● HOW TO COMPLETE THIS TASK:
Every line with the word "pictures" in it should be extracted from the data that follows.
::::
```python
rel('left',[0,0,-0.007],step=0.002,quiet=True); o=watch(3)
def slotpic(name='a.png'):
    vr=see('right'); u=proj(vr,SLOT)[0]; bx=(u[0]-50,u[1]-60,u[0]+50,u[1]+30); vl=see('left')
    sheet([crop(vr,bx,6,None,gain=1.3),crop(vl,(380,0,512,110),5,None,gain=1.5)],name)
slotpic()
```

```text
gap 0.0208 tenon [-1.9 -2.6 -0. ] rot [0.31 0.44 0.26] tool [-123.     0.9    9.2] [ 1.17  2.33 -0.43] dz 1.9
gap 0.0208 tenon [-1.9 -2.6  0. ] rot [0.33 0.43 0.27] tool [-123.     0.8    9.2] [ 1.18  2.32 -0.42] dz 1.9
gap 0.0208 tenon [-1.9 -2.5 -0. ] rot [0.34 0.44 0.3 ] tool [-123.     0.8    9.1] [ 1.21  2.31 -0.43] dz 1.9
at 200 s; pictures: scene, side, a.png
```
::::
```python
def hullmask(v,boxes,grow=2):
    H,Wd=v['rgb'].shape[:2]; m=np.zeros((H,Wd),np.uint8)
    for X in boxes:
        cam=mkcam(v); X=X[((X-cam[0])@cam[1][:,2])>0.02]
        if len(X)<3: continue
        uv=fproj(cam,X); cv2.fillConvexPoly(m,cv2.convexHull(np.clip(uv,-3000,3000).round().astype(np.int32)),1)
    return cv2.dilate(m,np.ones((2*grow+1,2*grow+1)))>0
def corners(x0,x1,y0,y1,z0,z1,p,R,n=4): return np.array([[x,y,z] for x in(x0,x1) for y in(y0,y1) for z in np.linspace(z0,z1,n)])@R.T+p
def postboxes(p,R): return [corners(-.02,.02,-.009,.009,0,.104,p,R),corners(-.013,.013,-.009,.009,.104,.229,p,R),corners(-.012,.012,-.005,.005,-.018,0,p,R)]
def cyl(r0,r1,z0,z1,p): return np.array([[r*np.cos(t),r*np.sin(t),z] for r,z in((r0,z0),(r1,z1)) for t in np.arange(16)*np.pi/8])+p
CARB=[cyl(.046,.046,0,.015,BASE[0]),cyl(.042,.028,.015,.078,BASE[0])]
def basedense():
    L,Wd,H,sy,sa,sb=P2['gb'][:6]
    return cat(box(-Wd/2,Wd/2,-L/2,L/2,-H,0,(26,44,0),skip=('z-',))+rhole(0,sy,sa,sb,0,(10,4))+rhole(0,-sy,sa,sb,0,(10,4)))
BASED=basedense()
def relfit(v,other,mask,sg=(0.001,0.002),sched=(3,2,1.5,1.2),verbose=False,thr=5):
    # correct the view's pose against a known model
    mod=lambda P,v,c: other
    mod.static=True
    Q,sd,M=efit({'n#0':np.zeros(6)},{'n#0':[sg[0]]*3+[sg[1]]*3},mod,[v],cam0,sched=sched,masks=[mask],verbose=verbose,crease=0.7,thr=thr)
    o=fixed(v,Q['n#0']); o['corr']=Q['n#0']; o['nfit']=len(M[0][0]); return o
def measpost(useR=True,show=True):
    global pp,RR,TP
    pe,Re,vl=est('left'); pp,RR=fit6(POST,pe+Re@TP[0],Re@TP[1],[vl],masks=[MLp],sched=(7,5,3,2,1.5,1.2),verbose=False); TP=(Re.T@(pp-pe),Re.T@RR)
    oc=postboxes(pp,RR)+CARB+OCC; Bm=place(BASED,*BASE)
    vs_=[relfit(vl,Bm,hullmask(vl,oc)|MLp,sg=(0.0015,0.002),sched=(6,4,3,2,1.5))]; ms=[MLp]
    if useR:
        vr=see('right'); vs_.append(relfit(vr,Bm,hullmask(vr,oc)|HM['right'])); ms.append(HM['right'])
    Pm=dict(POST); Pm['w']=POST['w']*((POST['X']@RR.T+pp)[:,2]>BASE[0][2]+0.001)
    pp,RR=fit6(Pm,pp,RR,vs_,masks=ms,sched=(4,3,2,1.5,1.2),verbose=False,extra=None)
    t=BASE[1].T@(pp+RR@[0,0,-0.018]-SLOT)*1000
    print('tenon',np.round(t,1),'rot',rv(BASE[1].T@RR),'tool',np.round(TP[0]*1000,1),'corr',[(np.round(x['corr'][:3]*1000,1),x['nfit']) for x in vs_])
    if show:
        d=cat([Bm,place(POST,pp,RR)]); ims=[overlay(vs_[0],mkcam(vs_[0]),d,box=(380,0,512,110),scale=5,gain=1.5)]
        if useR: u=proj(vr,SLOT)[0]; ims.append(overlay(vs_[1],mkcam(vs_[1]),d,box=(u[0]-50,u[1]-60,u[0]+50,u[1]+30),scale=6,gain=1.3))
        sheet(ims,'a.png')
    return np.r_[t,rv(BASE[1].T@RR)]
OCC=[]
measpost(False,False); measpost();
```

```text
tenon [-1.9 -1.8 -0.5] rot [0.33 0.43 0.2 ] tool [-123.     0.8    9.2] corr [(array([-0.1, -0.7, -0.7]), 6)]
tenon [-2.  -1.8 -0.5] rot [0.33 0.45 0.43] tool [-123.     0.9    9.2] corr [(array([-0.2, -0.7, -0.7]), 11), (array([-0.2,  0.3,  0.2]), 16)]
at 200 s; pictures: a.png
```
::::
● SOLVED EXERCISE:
at 200 s; pictures: scene, side, a.png
at 200 s; pictures: a.png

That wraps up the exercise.